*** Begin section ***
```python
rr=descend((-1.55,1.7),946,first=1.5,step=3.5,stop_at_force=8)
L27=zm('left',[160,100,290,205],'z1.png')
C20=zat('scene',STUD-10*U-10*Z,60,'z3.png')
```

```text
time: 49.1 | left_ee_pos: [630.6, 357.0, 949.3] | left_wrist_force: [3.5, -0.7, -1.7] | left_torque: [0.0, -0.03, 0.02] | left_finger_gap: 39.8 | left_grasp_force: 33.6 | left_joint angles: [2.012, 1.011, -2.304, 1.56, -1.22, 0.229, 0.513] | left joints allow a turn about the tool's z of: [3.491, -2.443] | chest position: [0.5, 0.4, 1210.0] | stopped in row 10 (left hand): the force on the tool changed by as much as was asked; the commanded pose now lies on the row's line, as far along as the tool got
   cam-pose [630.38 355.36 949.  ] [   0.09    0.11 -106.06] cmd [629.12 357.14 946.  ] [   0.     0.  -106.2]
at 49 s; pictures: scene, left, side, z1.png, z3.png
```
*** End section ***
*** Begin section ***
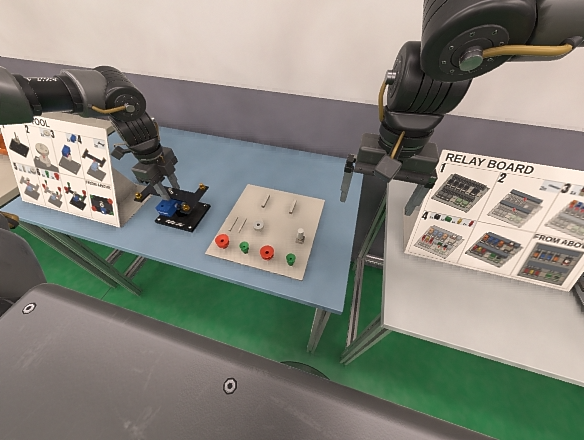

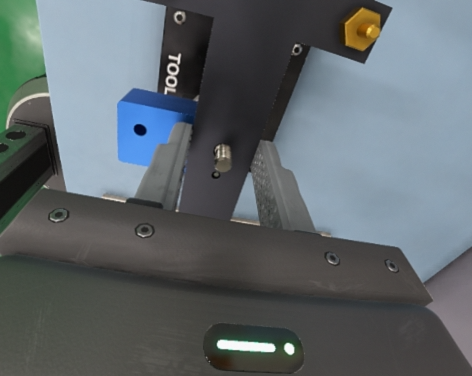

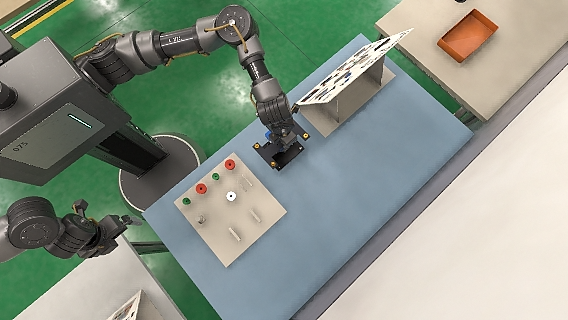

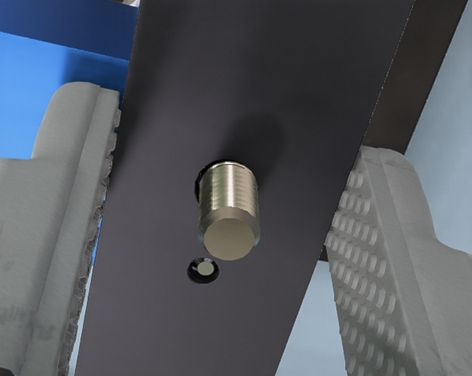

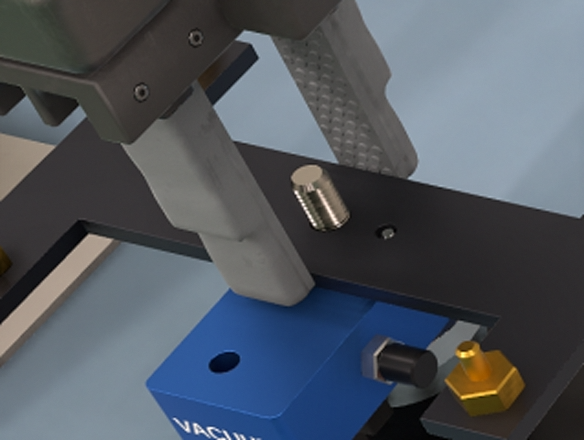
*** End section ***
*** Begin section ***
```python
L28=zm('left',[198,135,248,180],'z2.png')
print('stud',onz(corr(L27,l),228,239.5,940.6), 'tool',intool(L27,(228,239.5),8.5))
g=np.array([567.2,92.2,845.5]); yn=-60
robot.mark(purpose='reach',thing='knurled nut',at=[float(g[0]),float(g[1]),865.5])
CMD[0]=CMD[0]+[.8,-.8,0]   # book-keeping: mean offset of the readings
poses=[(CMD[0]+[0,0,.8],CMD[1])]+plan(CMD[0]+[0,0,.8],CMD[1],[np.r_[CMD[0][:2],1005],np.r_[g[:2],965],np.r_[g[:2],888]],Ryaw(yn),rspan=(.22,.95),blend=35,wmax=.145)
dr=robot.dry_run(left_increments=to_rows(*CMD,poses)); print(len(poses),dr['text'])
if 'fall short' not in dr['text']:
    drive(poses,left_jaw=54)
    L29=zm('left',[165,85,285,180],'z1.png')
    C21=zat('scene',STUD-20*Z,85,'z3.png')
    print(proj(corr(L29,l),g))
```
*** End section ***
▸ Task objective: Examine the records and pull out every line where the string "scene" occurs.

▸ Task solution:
C20=zat('scene',STUD-10*U-10*Z,60,'z3.png')
at 49 s; pictures: scene, left, side, z1.png, z3.png
    C21=zat('scene',STUD-20*Z,85,'z3.png')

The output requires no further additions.